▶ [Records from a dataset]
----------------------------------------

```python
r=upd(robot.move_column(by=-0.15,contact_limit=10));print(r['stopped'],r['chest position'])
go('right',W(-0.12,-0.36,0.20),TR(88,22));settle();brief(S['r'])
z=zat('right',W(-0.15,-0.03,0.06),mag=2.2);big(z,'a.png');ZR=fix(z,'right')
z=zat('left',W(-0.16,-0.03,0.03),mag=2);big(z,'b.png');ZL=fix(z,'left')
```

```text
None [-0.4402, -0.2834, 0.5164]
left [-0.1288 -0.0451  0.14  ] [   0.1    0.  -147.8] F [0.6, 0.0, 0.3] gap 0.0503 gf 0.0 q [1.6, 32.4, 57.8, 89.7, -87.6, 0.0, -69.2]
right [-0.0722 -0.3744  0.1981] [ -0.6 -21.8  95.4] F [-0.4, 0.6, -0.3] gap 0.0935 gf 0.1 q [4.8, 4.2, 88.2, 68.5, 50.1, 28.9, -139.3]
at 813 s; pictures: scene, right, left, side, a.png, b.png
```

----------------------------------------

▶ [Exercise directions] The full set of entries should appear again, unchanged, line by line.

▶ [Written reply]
```python
r=upd(robot.move_column(by=-0.15,contact_limit=10));print(r['stopped'],r['chest position'])
go('right',W(-0.12,-0.36,0.20),TR(88,22));settle();brief(S['r'])
z=zat('right',W(-0.15,-0.03,0.06),mag=2.2);big(z,'a.png');ZR=fix(z,'right')
z=zat('left',W(-0.16,-0.03,0.03),mag=2);big(z,'b.png');ZL=fix(z,'left')
```

```text
None [-0.4402, -0.2834, 0.5164]
left [-0.1288 -0.0451  0.14  ] [   0.1    0.  -147.8] F [0.6, 0.0, 0.3] gap 0.0503 gf 0.0 q [1.6, 32.4, 57.8, 89.7, -87.6, 0.0, -69.2]
right [-0.0722 -0.3744  0.1981] [ -0.6 -21.8  95.4] F [-0.4, 0.6, -0.3] gap 0.0935 gf 0.1 q [4.8, 4.2, 88.2, 68.5, 50.1, 28.9, -139.3]
at 813 s; pictures: scene, right, left, side, a.png, b.png
```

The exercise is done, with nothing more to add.